Christoph Reinwald: Proximity of location does not only mean shorter pathways. It also concerns better access to qualified specialists and good infrastructural connectivity. In Traiskirchen, the site was also designed so that plant structure, material flow and digital data flow are coordinated with one another from the outset.

Modular production lines promise flexibility. What significance does this adaptability have when medical
needs change faster than classical supply chains can respond?
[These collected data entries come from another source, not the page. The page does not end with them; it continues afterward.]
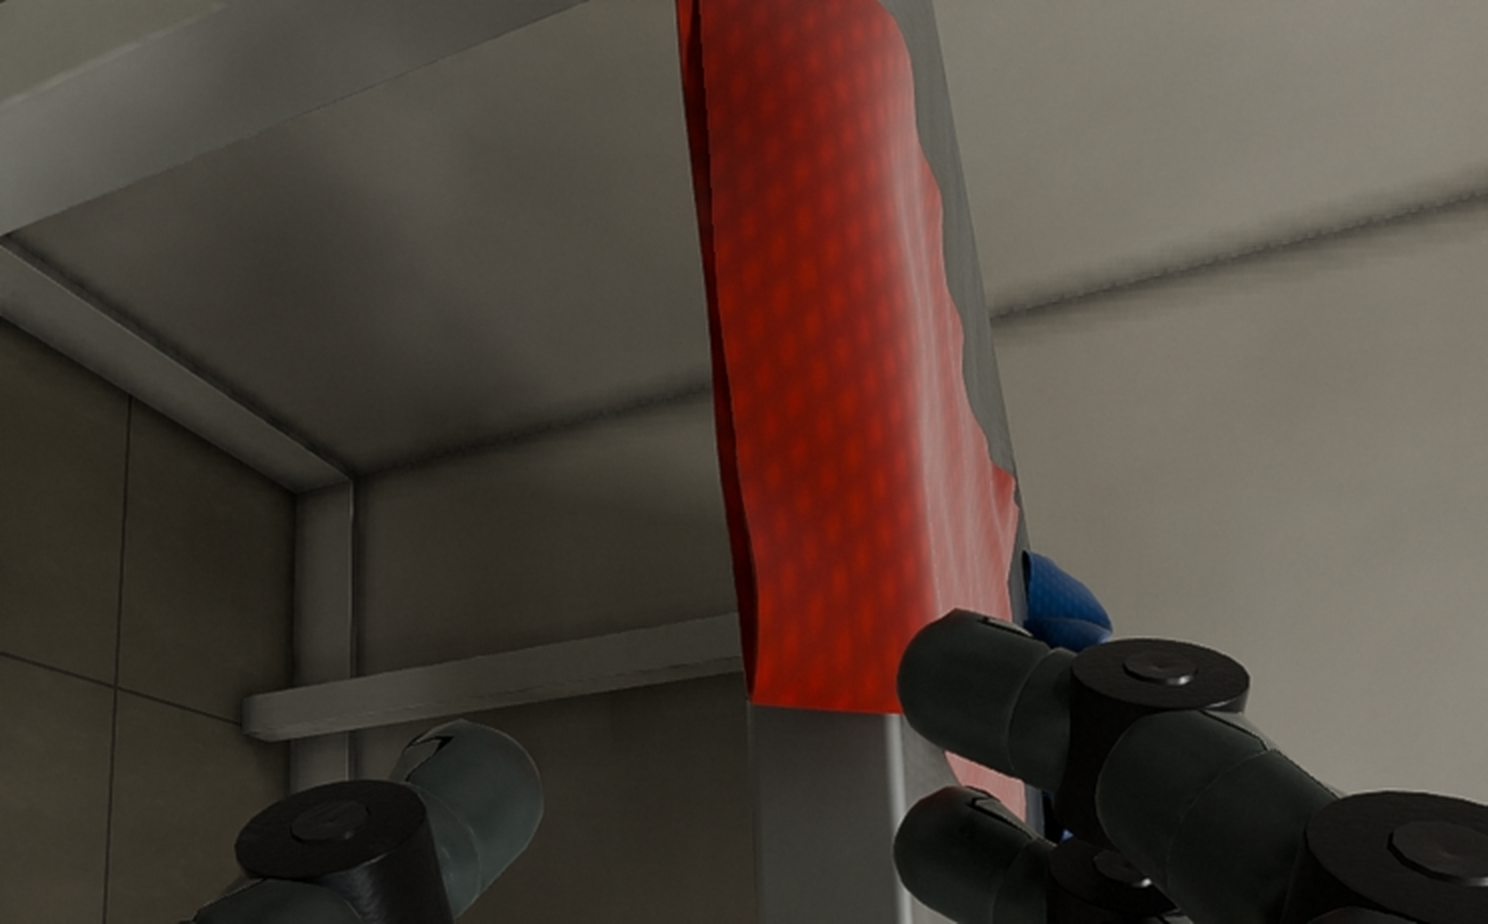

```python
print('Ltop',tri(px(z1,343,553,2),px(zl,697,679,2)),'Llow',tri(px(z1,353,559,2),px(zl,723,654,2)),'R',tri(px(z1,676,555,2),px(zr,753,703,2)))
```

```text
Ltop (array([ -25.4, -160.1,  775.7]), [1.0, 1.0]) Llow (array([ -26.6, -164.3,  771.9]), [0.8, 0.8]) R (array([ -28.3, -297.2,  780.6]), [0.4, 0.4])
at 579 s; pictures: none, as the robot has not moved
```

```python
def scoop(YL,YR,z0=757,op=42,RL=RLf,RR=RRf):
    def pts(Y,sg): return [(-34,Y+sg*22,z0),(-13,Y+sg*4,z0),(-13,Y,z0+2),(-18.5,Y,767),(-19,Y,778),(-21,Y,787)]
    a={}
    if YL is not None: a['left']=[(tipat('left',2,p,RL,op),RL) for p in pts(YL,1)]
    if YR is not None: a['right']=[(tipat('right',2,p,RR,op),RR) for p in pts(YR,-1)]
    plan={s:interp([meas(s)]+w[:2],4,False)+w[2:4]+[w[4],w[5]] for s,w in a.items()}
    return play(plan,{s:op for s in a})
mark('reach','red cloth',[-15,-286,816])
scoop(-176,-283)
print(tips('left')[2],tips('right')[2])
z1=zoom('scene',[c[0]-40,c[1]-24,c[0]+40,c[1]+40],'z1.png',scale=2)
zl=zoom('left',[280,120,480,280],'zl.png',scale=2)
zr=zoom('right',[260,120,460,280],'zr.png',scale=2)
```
Pia Fischer-Windsteig: In a world where medical needs often arise rapidly and with high specificity, rigidity is our greatest risk. Modular production lines are the answer to the end of the ‘one-size-fits-all’ era. Take highly specialised therapies or rare diseases: classical large-scale facilities are of no help here. In Traiskirchen, we have reversed the industrial logic. Through tool-free, automated format changes, we make the seemingly impossible possible: economic viability even for the smallest batches. This agility means that in an emergency, we save weeks of changeover time. We no longer merely react to the market — we keep pace with the speed of medical innovation.

“Efficiency must not come at the expense of data integrity or regulatory conformity.” Christoph Reinwald


Pharmaceutical manufacturing is highly regulated and simultaneously cost-intensive. Where is the line, in your view, at which efficiency must no longer come at the expense of quality or patient safety?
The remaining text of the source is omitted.